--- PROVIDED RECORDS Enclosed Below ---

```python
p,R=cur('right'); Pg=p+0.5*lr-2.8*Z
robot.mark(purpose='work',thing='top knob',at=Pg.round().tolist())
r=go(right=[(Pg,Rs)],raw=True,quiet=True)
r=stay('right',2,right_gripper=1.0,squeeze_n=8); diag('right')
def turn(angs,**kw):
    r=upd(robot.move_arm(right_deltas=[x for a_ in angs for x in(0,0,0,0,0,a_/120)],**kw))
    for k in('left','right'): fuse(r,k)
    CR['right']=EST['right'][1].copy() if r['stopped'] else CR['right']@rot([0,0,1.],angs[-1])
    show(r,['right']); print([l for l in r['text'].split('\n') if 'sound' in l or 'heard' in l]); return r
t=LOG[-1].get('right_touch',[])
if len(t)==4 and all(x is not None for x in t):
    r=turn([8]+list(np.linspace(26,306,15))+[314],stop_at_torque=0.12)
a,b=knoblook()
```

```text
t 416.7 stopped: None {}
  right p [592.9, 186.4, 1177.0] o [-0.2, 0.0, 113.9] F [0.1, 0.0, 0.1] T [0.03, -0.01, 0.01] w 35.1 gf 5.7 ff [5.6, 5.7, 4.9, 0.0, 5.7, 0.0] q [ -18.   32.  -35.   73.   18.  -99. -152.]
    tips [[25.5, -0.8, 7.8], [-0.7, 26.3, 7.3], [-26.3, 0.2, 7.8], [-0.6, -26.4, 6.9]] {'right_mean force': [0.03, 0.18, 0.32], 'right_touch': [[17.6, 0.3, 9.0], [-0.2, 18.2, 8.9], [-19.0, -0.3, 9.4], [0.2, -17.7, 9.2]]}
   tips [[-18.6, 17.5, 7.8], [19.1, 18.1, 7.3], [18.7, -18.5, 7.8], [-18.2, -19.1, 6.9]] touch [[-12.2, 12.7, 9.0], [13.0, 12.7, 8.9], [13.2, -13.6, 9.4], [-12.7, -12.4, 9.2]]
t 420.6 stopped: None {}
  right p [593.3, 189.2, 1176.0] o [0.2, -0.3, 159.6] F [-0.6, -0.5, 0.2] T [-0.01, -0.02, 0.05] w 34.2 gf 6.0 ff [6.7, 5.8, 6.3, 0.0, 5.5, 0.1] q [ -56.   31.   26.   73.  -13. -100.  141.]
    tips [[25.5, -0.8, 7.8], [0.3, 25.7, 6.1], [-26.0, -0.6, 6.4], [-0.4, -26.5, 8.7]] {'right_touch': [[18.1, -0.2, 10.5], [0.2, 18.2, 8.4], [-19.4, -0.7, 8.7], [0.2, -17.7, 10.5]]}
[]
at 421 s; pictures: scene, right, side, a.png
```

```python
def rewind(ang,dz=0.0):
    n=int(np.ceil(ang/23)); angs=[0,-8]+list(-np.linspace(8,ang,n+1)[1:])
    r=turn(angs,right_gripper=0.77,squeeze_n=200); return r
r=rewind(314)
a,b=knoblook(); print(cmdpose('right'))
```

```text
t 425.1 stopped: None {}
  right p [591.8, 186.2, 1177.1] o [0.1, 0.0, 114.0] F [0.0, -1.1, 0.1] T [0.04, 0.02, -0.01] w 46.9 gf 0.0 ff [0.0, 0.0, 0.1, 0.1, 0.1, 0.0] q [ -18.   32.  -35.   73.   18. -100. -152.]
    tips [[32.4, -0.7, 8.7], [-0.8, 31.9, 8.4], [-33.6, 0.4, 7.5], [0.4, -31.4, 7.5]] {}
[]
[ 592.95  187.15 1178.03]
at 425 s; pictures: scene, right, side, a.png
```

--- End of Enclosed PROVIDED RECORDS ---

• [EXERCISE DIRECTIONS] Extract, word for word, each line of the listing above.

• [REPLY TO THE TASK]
```python
p,R=cur('right'); Pg=p+0.5*lr-2.8*Z
robot.mark(purpose='work',thing='top knob',at=Pg.round().tolist())
r=go(right=[(Pg,Rs)],raw=True,quiet=True)
r=stay('right',2,right_gripper=1.0,squeeze_n=8); diag('right')
def turn(angs,**kw):
    r=upd(robot.move_arm(right_deltas=[x for a_ in angs for x in(0,0,0,0,0,a_/120)],**kw))
    for k in('left','right'): fuse(r,k)
    CR['right']=EST['right'][1].copy() if r['stopped'] else CR['right']@rot([0,0,1.],angs[-1])
    show(r,['right']); print([l for l in r['text'].split('\n') if 'sound' in l or 'heard' in l]); return r
t=LOG[-1].get('right_touch',[])
if len(t)==4 and all(x is not None for x in t):
    r=turn([8]+list(np.linspace(26,306,15))+[314],stop_at_torque=0.12)
a,b=knoblook()
```

```text
t 416.7 stopped: None {}
  right p [592.9, 186.4, 1177.0] o [-0.2, 0.0, 113.9] F [0.1, 0.0, 0.1] T [0.03, -0.01, 0.01] w 35.1 gf 5.7 ff [5.6, 5.7, 4.9, 0.0, 5.7, 0.0] q [ -18.   32.  -35.   73.   18.  -99. -152.]
    tips [[25.5, -0.8, 7.8], [-0.7, 26.3, 7.3], [-26.3, 0.2, 7.8], [-0.6, -26.4, 6.9]] {'right_mean force': [0.03, 0.18, 0.32], 'right_touch': [[17.6, 0.3, 9.0], [-0.2, 18.2, 8.9], [-19.0, -0.3, 9.4], [0.2, -17.7, 9.2]]}
   tips [[-18.6, 17.5, 7.8], [19.1, 18.1, 7.3], [18.7, -18.5, 7.8], [-18.2, -19.1, 6.9]] touch [[-12.2, 12.7, 9.0], [13.0, 12.7, 8.9], [13.2, -13.6, 9.4], [-12.7, -12.4, 9.2]]
t 420.6 stopped: None {}
  right p [593.3, 189.2, 1176.0] o [0.2, -0.3, 159.6] F [-0.6, -0.5, 0.2] T [-0.01, -0.02, 0.05] w 34.2 gf 6.0 ff [6.7, 5.8, 6.3, 0.0, 5.5, 0.1] q [ -56.   31.   26.   73.  -13. -100.  141.]
    tips [[25.5, -0.8, 7.8], [0.3, 25.7, 6.1], [-26.0, -0.6, 6.4], [-0.4, -26.5, 8.7]] {'right_touch': [[18.1, -0.2, 10.5], [0.2, 18.2, 8.4], [-19.4, -0.7, 8.7], [0.2, -17.7, 10.5]]}
[]
at 421 s; pictures: scene, right, side, a.png
```

```python
def rewind(ang,dz=0.0):
    n=int(np.ceil(ang/23)); angs=[0,-8]+list(-np.linspace(8,ang,n+1)[1:])
    r=turn(angs,right_gripper=0.77,squeeze_n=200); return r
r=rewind(314)
a,b=knoblook(); print(cmdpose('right'))
```

```text
t 425.1 stopped: None {}
  right p [591.8, 186.2, 1177.1] o [0.1, 0.0, 114.0] F [0.0, -1.1, 0.1] T [0.04, 0.02, -0.01] w 46.9 gf 0.0 ff [0.0, 0.0, 0.1, 0.1, 0.1, 0.0] q [ -18.   32.  -35.   73.   18. -100. -152.]
    tips [[32.4, -0.7, 8.7], [-0.8, 31.9, 8.4], [-33.6, 0.4, 7.5], [0.4, -31.4, 7.5]] {}
[]
[ 592.95  187.15 1178.03]
at 425 s; pictures: scene, right, side, a.png
```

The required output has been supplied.